This A16Z podcast episode features Alexander Wang, founder and CEO of Scale AI, discussing the evolution of AI, the importance of data, and his leadership philosophy. Wang and A16Z General Partner David George delve into the three pillars of AI progress: compute, algorithms, and data. Wang positions Scale AI as a key player in fueling AI advancements through data production.
Wang characterizes the current state of language models as closing in on the end of "phase two," which is the scaling phase after the early pure research. He believes that the industry is entering a phase where research directions will diverge significantly, with breakthroughs occurring at various times across different labs. One crucial element highlighted is the shift from raw execution to innovation-powered cycles, particularly in addressing the limitations of existing data.
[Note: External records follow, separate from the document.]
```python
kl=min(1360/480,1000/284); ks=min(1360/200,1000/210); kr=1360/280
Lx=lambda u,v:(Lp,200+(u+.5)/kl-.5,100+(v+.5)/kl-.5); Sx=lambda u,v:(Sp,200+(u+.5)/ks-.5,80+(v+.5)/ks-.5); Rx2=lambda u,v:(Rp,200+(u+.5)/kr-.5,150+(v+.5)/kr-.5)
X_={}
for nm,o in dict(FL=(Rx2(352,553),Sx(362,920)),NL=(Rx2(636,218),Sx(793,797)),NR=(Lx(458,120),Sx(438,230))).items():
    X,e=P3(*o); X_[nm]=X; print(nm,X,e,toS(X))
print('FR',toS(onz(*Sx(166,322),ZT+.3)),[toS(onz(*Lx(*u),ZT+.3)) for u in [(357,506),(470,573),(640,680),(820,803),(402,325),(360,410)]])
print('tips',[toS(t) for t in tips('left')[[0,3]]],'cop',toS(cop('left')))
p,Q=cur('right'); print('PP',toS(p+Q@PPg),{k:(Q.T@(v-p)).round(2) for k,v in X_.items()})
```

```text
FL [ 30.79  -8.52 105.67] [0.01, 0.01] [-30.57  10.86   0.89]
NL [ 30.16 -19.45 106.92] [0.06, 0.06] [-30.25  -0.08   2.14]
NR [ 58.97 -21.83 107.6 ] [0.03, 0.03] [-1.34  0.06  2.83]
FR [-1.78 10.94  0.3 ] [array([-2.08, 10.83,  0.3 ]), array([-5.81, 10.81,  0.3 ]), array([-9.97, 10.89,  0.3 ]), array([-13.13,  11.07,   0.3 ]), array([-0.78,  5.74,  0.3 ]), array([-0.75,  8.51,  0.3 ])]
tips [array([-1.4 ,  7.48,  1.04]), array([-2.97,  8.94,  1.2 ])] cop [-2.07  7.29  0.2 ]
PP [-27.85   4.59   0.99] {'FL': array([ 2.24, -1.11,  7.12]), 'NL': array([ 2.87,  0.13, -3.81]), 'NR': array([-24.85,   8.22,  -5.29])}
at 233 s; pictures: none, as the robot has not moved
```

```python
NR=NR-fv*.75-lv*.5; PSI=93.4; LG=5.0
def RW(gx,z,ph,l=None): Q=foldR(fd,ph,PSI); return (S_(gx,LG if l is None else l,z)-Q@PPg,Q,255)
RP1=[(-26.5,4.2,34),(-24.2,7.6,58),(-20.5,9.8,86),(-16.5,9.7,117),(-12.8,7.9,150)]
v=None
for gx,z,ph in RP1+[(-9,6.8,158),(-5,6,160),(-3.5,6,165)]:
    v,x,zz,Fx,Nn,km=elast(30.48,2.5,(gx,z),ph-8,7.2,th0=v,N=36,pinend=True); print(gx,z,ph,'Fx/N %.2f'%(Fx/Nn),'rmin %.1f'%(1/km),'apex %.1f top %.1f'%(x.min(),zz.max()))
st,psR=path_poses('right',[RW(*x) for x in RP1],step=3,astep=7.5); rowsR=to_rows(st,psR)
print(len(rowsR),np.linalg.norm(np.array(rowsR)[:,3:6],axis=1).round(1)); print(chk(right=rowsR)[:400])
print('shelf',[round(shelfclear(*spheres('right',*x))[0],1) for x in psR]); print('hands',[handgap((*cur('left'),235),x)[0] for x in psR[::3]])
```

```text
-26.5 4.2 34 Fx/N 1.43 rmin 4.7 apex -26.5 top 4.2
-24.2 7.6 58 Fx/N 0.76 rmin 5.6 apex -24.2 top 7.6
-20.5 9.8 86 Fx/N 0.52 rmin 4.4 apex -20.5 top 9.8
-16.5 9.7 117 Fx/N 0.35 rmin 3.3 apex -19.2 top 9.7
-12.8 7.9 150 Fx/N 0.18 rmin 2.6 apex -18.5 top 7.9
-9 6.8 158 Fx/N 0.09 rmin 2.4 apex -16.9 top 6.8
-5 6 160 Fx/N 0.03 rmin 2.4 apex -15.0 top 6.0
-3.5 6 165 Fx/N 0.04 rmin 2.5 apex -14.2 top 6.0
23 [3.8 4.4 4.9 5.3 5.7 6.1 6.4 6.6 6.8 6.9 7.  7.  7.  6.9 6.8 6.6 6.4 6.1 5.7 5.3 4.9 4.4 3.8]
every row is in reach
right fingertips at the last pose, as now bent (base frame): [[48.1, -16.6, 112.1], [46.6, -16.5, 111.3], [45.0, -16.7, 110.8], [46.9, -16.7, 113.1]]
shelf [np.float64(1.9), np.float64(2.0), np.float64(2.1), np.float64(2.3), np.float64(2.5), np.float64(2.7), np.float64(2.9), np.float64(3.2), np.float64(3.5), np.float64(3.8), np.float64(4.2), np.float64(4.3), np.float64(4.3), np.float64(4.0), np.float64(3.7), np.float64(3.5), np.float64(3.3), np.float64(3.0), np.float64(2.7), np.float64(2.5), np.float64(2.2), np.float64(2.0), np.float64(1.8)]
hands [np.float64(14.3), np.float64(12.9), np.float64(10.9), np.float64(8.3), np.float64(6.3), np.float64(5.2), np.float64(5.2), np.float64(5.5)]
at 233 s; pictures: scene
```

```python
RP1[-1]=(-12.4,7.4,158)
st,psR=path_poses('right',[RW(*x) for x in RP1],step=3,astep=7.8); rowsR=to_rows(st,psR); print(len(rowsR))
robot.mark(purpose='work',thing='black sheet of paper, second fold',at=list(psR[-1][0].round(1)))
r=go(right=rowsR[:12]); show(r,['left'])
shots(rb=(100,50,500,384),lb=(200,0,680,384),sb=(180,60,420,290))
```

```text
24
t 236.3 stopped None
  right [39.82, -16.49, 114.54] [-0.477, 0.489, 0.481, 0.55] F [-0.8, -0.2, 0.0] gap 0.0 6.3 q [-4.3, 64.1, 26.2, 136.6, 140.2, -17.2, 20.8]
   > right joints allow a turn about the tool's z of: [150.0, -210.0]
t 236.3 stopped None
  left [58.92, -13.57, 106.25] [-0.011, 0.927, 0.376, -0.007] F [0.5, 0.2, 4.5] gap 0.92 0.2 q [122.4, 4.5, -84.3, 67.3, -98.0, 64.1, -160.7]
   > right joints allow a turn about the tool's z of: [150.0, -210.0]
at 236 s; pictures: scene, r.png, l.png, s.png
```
The conversation stresses the importance of data production as the next frontier. With easily accessible data like Common Crawl exhausted, labs are hitting a "data wall." Wang proposes a focus on data abundance, moving towards "frontier data" to enable more complex capabilities in AI. He points to the current inadequacy of AI agents, noting the lack of high-quality agent data for training models to perform tool composition tasks like humans naturally do. The solution lies in capturing more of what humans do, investing in synthetic and hybrid data, and creating data foundries to generate massive amounts of high-quality data.
Wang discusses the advantage that big tech companies have with their internal data, but also addresses potential regulatory issues in utilizing this data, especially in Europe. He highlights the financial advantages of big tech companies, allowing them to heavily invest in AI efforts with the potential for significant returns.
The discussion shifts to the market structure of the model layer. The cost of model inference has dramatically decreased, suggesting that intelligence may be becoming a commodity. Wang doubts that renting models will be a lucrative long-term business. He notes the value of businesses that provide the underlying hardware (NVIDIA) or the necessary cloud infrastructure. He notes higher quality businesses exist above the model layer with application, and a good example of this is ChatGPT.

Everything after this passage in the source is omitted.